Shuswap Lake
Feature Type:Lake - Inland body of standing water.
Status: Official
Name Authority: BC Geographical Names Office
Relative Location: Source of the South Thompson River, between Revelstoke and Kamloops, Kamloops Division Yale Land District
Latitude-Longitude: 50°56'59"N, 119°10'09"W at the approximate centre of this feature.
Datum: WGS84
NTS Map: 82L/14
Related Maps:
Origin Notes and History:

Shuswap Lake adopted in the 4th Report of the Geographic Board of Canada, 30 June 1902, as spelled on Arrowsmith's 1859 map. See also Shuswap River.

Source: BC place name cards, or correspondence to/from BC's Chief Geographer or BC Geographical Names Office

Spelled "Schewhap Lake" on Arrowsmith's 1832 map; spelled "Shoushwap Lake" on Arrowsmith's 1837 map.

Source: BC place name cards, or correspondence to/from BC's Chief Geographer or BC Geographical Names Office

Length of shoreline = 199 miles; approximate area = 123 square miles. The ancient name [not recorded here] is said to mean 'spider' or 'insect' because the lake's arms resemble a splayed insect.

Source: BC place name cards, files, correspondence and/or research by BC Chief Geographer/Geographical Names Office.
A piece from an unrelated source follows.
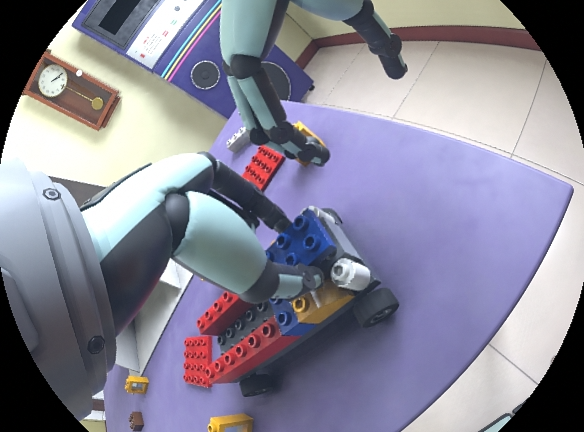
Shuswap: various features between Kamloops and Revelstoke. "Name of the Interior Salish tribe which controlled the Fraser River Valley from Lillooet to Alexandria and the territory eastward to the Rodky mountains; said to mean 'mankind'." (citing J.J.Morse, Kamloops: A Condensed History; Kamloops Museum Association.) "The first whites who reached the country from the south named the tribe Shuswap, Shuswap or Shouswhap. This term is a corruption of Suxwa´pmux or Sexwa´pmux, the name they apply to themselves, and by which they are known to all the neighbouring tribes of the interior Salish stock, to which they belong. It is said that some of the Cree also call them by this name. The Kootenai call them TlitqatEwu´mtLat, meaning 'no shirts' according to some, because the Shuswap bands who are neighbours of the Kootenai often wore robes without any shirts underneath. By the Carrier they are called OEtna and by the Chilcotin, 'OEnai, which in each case means 'foreigner'." (citing James Teit, Jesup North Pacific Expedition 1897-1902, vol 2, Pt VII, pp 449-50; published by Leiden, New York, 1908.) [see also: George M. Dawson, Notes on the Shuswap People...., published in Transactions of the Royal Society of Canada, vol IX, 1891, and in Geological Survey of Canada Annual Report Vol VII, 1894, p.404B.]

Source: Provincial Archives' Place Names File (the "Harvey File") compiled 1945-1950 by A.G. Harvey from various sources, with subsequent additions

Named after the Shuswap people, an Interior Salish band who ranged from west of the Fraser River east to the Columbia River, and from north of McBride to south of Kamloops. Shuswap may be derived from sixwt, meaning 'downriver'.

Source: Akrigg, Helen B. and Akrigg, G.P.V; British Columbia Place Names; Sono Nis Press, Victoria 1986 /or University of British Columbia Press 1997

From Suxwa'pmux, the name of the Interior Salish band which inhabit the area. Their name was spelt in a variety of ways by the early fur-traders: "She Whaps," "Shewhoppes," "Shoo-Schwawps" [note: the preferred modern spelling is Secwepemc, pronounced seWEP-mek]. Shuswap Lake was formerly known as "Great Shuswap Lake" in contradistinction to Little Shuswap Lake to the west of it. Unfortunately we have no indication of the origin of the name Shuswap.